Zika Virus


Alice Torres, Editor

During the last few weeks, there have been a lot of rumors going around concerning the Zika virus. The disease first started in Brazil and it has already spread to other regions in Central and South America. 

The major symptoms of the virus mostly affect pregnant women by causing miscarriages and birth defects. The major confirmed birth defect, referred to as microcephaly, results in a much smaller head and brain for the infant. This creates many difficulties and obstacles later in life for these children, so the risk of zika has long-lasting implications beyond momentary sickness. There are also studies currently underway to see if the Zika virus has any connection to Guillain-Barre Syndrome, a viral infection that results in gradual paralysis.

According to ABC News, the disease has been spreading through the Aedes aegypti, a specific kind of mosquito, that is also associated with carrying Dengue Fever and Chikungunya.

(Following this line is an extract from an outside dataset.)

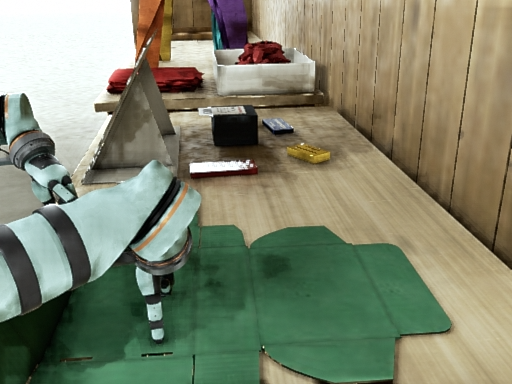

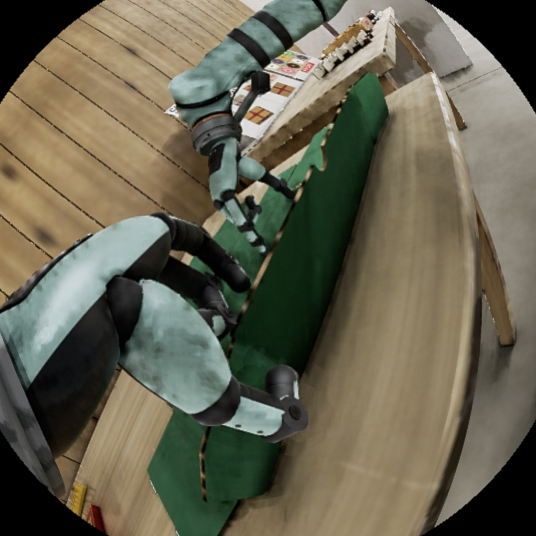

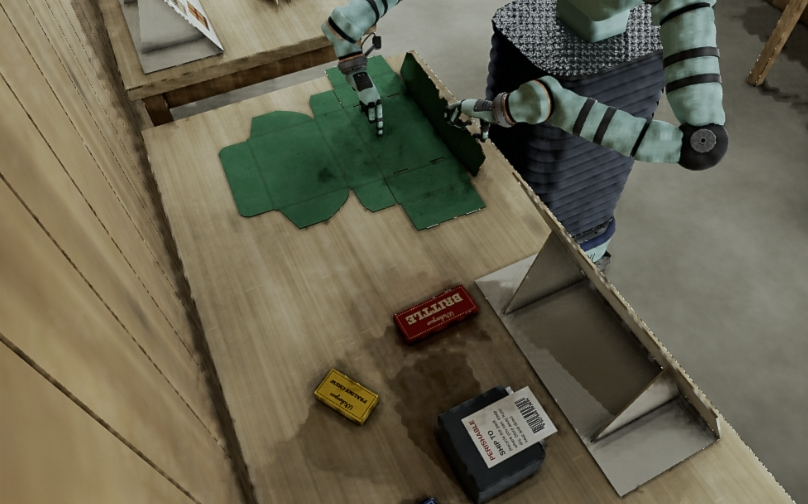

The Centers of Disease Control and Prevention found that, of those infected with the virus, only 1 out of 5 show symptoms, which include rashes, conjunctivitis, fever, joint and muscle pain, and headaches, all of which last only one week.

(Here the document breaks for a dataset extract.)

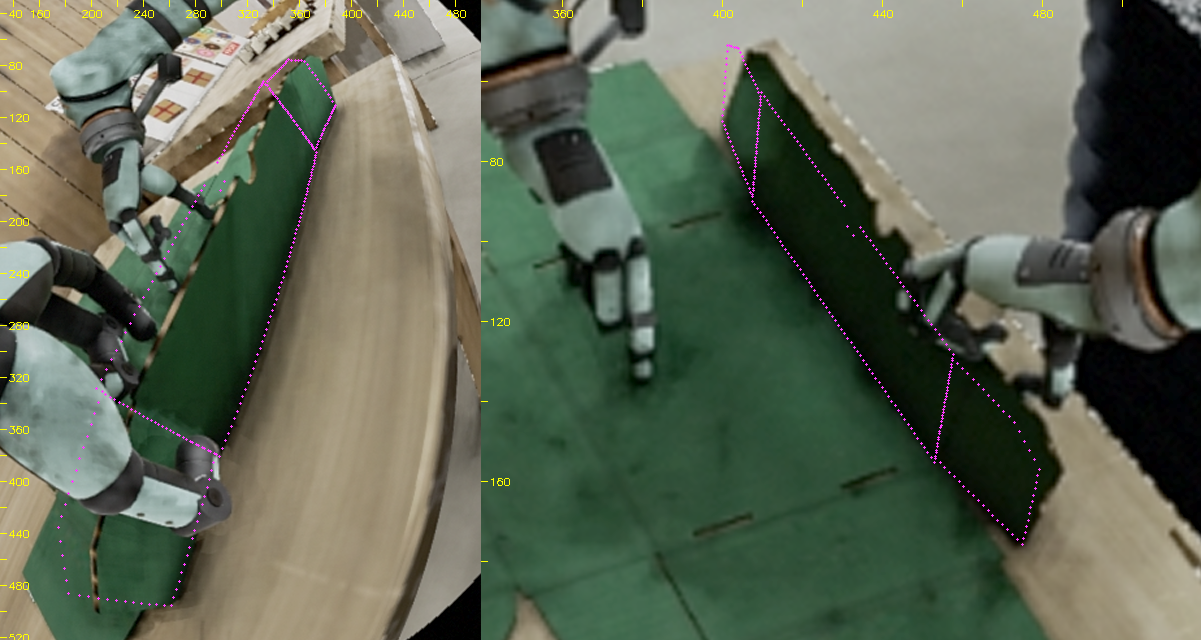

To make matters worse, the disease has now spread to the United States. Recently, Florida was reported to have 16 different cases, with certain counties now under a public health emergency. The CDC recently changed their Emergency Operations Center to status of Level 1, meaning their employers will work around the clock to make sure other cases of the virus don’t further invade the U.S.. Meanwhile, in El Salvador, a country with 492 cases, women have been advised to wait 2 years before getting pregnant. Colombia has also warned women to avoid pregnancy until they learn more about the virus. However, this is not a simple request in countries where birth control is hard to come by.

Fortunately, the Zika virus was discovered right away, unlike other outbreaks, such as the Ebola outbreak in recent years. Hopefully, researchers will find a successful vaccine to combat this severe virus and save the lives of future children.